— А ты бы хотела, чтоб я вас чинно друг другу представил? — отчужденно, недобро воззрился на нее Анатолий. — И вместе чайку попили с печеньем?.. Есть определенные рамки поведения, где наша личная свобода — свой произвол и свой закон — кончается. Я же не мусульманин, гарем не могу иметь, как калиф… — попытался он облегчить ситуацию с вымученной усмешкой.
— А хотелось бы, правда? — заговорщицки подмигнула она. — Женщины — как любая собственность: чем больше числом, тем довольнее обладатель… Интересно, если б твоя жена мне в волосы вцепилась и за космы таскать стала, ты бы за меня заступился? Поднял на нее руку?.. Какие бы мысли у тебя в этот момент в голове были?
— По-моему, ты слишком этой темой увлеклась. Давай забудем… — смущенно предложил Анатолий, всерьез подумывая о рюмке водки.

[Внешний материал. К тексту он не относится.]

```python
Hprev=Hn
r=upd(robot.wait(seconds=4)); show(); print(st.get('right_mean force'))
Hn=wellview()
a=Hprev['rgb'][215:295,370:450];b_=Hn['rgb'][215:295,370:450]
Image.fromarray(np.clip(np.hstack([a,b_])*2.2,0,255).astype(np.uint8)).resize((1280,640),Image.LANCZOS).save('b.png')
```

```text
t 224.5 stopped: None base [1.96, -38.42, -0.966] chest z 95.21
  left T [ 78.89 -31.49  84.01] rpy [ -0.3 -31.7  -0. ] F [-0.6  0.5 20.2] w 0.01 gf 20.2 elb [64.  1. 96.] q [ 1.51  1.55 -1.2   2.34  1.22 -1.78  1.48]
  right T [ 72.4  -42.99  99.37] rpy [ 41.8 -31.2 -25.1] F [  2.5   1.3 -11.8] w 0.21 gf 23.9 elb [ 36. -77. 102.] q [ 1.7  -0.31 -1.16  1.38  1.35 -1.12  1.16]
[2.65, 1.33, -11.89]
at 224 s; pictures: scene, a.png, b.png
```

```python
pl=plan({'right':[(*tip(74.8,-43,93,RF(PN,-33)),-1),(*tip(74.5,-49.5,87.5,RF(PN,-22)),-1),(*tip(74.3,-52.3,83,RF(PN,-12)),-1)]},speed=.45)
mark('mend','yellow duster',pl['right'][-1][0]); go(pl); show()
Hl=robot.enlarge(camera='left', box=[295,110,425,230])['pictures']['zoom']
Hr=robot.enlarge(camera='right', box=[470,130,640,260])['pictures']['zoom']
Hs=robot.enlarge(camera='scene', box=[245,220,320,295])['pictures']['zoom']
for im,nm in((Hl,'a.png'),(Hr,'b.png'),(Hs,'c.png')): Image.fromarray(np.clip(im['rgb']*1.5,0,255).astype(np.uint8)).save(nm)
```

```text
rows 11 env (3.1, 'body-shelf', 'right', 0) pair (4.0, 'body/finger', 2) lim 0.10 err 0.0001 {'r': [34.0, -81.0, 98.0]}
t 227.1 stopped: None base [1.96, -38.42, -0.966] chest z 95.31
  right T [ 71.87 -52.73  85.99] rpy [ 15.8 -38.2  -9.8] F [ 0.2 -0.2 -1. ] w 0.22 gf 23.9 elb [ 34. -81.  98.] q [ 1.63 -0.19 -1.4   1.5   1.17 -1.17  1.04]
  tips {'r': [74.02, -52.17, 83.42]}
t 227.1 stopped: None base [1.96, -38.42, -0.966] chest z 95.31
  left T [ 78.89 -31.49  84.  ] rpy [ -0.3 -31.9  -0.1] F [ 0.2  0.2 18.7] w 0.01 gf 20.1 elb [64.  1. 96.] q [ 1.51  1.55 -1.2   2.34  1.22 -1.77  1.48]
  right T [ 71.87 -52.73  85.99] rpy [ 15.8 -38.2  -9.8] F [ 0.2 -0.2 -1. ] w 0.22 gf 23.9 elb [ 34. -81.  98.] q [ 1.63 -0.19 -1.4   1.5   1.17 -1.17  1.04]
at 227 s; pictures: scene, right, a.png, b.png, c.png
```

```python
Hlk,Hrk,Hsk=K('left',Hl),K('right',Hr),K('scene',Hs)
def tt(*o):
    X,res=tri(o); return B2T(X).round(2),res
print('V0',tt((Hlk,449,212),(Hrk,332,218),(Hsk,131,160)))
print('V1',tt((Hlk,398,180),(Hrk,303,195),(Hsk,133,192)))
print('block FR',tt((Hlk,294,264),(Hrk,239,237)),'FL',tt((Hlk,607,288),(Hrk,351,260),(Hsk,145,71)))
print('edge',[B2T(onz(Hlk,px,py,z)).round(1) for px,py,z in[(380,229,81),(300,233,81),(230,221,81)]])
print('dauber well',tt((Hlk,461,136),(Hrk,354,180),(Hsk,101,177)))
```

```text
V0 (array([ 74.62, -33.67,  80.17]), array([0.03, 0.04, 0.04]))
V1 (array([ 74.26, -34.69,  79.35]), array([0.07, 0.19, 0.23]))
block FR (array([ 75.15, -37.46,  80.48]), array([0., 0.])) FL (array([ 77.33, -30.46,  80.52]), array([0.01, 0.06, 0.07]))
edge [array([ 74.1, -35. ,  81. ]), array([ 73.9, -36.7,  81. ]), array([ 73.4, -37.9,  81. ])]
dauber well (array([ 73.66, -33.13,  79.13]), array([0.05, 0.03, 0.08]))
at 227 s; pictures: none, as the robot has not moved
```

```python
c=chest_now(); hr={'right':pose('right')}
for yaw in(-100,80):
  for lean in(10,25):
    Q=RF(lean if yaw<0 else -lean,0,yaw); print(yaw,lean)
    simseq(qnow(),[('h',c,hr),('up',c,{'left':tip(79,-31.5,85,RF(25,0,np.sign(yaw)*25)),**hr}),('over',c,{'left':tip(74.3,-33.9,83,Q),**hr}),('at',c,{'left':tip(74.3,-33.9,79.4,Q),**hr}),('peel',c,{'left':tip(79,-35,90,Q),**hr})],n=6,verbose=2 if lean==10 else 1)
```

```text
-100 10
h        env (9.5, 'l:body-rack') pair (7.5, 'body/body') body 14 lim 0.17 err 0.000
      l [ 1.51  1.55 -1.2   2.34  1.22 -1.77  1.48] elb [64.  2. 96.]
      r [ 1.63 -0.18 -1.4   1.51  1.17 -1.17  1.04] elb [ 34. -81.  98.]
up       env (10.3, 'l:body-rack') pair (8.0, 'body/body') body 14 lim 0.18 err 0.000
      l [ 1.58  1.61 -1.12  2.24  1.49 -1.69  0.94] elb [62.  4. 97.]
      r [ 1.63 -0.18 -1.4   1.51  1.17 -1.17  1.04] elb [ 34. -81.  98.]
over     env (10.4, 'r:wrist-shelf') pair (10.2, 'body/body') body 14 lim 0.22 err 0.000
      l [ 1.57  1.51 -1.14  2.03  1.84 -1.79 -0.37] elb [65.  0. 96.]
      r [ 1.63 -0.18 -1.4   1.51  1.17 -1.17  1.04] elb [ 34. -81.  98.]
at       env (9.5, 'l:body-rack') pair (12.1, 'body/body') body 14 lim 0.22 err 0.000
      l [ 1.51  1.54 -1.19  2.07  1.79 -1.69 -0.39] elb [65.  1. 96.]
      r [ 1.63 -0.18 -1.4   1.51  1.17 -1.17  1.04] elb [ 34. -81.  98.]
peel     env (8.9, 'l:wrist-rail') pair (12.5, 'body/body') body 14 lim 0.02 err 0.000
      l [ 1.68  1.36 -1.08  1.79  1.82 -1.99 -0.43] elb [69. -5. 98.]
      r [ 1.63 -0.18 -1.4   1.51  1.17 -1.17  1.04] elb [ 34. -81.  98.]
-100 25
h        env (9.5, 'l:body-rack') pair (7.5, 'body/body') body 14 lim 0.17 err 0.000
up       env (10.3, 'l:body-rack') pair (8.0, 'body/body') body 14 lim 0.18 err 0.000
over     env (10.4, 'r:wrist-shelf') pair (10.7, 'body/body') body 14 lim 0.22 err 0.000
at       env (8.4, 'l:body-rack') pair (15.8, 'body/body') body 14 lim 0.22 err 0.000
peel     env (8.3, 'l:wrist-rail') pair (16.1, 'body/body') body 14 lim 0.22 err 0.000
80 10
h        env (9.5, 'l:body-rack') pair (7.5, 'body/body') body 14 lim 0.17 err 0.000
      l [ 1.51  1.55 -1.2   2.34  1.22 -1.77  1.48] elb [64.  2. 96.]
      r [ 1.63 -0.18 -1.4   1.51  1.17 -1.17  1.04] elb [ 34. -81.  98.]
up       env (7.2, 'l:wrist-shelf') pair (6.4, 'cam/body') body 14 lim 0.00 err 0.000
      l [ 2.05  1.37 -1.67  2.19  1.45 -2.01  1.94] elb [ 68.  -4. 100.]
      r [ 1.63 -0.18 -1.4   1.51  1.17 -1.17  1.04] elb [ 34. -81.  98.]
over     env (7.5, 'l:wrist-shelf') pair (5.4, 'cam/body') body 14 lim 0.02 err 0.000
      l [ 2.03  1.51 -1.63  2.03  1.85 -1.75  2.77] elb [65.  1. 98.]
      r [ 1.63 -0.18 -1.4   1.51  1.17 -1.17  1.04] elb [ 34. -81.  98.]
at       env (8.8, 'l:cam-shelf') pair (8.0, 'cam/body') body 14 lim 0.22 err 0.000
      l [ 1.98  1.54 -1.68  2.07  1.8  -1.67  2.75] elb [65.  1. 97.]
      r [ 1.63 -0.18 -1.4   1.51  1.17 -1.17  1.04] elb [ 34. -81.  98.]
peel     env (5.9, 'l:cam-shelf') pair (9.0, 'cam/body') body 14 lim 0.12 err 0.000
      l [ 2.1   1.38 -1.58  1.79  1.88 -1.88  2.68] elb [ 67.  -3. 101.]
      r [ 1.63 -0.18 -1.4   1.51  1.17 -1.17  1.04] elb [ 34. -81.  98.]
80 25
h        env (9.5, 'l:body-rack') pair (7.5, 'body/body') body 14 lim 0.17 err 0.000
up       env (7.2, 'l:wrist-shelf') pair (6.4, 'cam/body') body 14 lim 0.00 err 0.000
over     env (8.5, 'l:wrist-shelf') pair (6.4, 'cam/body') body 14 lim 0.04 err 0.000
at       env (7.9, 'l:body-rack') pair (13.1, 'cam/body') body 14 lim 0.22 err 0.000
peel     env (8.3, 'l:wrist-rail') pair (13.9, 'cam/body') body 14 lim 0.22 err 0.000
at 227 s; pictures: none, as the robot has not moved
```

— Я знаю, какие… — будто не слыша его слов, медленно продолжала Любовь, не мигая, словно гипнотизируя, вглядываясь в глаза мужчины напротив. — Жалость к себе и сожаление о том, что когда-то меня повстречал. Мысль: «Вот бы вернуть все назад!.. И зачем мне на четвертом десятке все эти приключения? Оно того не стоит, лучше мирная семейная жизнь». Так каждый женатик думает, когда влетает. Стареющий юноша… А ты представь: я бы еще и забеременеть могла, ребеночка тебе родить и права качать… Могла бы — забеременела! Запомни, Панаров: все бабы в душе одинаковые. Под романтической дымкой — вполне себе практичная сущность. Все мы хотим семью, детей, достаток. Не всем бог дает… Ежели желаешь семью свою сохранить и спокойную жизнь до старости прожить — никогда женщинам не верь. Даже мне… А то пожалеешь.
Разговор принял совершенно не тот оборот, и Панаров окончательно понял, что сухим вином уже ничего не исправишь.
— У нас сегодня ничего не получится, — подтвердила его мысли Любка, вставая с дивана. — Я домой пойду… Если есть возможность как-то по-другому от тебя уйти — проводи меня, пожалуйста. Очень не хочется на Козляеву иль еще кого из соседей твоих нарваться.
— Я надеюсь, это не последняя наша встреча? — понуро спросил Анатолий, не решаясь подняться из-за стола. — Из-за одной ненормальной идиотки было бы глупо ставить точку…
— Не расстраивайся, малыш, — с улыбкой потрепала она его по волосам. — Я женщина в годах, могу много всего вынести. К тебе в дом я больше не войду, да ты и сам этого не захочешь… А моя дверь открыта. Только шпионку за собой не приведи — следы получше заметай.
В сумерках выскользнув из дому, Панаров провел Любку огородами, испытывая гадкую неловкость за все: за конюшню с визжавшими внутри поросятами, за кучу навоза, за будку туалета, за борозды картофельного поля, через которые, утопая в земле шпильками каблуков и поддерживая чуть выше острых коленок воздушный шлейф шелкового платья, осторожно и покорно пробиралась ночными путями его любимая женщина.